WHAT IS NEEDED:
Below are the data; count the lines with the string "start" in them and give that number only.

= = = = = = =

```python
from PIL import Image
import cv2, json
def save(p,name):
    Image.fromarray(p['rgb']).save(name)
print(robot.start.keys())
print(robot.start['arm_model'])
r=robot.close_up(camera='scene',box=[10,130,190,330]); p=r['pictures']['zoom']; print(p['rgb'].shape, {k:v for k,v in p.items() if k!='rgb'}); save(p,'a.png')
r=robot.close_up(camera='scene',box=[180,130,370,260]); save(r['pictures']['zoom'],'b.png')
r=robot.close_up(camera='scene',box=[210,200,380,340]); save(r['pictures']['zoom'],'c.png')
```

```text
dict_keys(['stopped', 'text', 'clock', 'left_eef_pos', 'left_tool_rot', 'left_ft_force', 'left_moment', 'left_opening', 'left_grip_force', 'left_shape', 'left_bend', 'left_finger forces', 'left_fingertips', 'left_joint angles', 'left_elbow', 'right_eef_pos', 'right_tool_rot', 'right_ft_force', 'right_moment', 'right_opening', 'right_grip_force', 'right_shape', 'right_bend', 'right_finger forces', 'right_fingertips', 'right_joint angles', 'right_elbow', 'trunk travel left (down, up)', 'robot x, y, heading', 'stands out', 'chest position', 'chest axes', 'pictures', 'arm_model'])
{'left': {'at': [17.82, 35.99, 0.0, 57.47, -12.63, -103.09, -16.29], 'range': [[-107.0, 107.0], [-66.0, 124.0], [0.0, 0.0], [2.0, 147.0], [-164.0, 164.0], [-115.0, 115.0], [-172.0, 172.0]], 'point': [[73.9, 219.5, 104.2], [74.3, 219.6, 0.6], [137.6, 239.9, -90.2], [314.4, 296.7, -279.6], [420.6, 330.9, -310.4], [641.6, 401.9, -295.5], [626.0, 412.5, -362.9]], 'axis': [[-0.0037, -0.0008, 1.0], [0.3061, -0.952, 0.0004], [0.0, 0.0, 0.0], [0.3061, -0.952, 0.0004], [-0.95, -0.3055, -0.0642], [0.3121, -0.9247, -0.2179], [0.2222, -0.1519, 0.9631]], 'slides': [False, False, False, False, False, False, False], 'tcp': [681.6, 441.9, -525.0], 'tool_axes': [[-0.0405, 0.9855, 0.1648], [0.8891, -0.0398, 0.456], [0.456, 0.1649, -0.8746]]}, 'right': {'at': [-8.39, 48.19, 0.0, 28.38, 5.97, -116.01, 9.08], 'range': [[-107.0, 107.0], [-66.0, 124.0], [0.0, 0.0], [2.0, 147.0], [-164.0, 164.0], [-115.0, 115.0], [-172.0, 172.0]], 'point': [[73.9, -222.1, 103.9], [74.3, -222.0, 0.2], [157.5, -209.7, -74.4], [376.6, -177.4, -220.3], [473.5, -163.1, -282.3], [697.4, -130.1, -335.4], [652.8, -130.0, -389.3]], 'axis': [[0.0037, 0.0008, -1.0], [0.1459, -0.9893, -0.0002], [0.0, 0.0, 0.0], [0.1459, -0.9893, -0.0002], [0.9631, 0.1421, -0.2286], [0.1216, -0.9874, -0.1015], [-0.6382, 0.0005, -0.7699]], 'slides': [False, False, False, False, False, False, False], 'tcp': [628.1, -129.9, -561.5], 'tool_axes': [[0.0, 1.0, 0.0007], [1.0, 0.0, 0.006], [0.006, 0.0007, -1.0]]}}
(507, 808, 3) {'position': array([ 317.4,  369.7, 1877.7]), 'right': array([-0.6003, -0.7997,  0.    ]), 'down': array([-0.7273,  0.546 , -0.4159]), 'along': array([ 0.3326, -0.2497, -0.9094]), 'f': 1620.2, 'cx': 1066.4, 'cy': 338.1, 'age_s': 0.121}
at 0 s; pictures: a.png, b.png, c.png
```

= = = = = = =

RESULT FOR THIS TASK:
2